A finite set of points $S$ will determine finitely many triangles; take the largest of these in area, $T$. I claim that all points will fall inside the triangle $M(T)$ which has $T$ as its medial triangle (which will clearly satisfy our requirements on each side of the triangle having a midpoint belonging to $S$). Now suppose that some point $s\in S$ fell outside $M(T)$; let $L$ be the side of $M(T)$ that $s$ lies above. (By this I mean that if we extend the sides of $M(T)$ to infinity, there will be three sections of the plane, determined by these lines, which touch the sides of the triangle; if $s$ is in the section that touches $L$, we can visualize it as "lying above $L$.")

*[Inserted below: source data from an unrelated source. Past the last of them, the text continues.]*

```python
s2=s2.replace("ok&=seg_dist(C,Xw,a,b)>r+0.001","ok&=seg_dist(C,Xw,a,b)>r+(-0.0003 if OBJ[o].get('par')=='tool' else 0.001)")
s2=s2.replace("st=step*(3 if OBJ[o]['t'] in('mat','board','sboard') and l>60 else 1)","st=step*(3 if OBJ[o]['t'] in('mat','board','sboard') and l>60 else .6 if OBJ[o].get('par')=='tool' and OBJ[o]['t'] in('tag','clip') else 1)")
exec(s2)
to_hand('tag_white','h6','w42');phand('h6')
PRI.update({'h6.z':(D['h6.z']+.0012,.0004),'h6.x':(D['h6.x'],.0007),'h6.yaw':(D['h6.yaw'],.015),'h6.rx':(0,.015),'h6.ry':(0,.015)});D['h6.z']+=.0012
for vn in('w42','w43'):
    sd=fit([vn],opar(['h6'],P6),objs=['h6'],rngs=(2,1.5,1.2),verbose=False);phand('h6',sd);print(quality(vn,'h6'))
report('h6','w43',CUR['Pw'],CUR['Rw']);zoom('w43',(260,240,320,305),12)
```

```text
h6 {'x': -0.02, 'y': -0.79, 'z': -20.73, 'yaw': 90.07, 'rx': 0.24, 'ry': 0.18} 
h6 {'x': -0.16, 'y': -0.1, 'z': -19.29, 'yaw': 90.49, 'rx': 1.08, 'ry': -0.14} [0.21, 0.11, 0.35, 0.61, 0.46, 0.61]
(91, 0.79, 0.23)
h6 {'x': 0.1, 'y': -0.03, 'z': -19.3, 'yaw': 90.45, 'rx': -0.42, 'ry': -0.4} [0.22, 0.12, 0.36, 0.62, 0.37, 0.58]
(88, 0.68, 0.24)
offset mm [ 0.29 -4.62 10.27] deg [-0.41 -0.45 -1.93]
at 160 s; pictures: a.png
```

Now, take the side $K$ in the original triangle $T$ which is parallel to $L$ in $M(T)$. Because $s$ lies above $L$, it lies above the vertex $v$ in $T$ that falls along $L$, which means - since $K$ and $L$ are parallel - that the altitude of $s$ from $K$ is higher than that of $v$ from $K$. But then the triangle having $s$ as a vertex instead of $v$ would have strictly larger area (take $K$ as the triangle's base to see this). This would contradict our hypothesis that $T$ was the largest triangle we could make from points in $S$!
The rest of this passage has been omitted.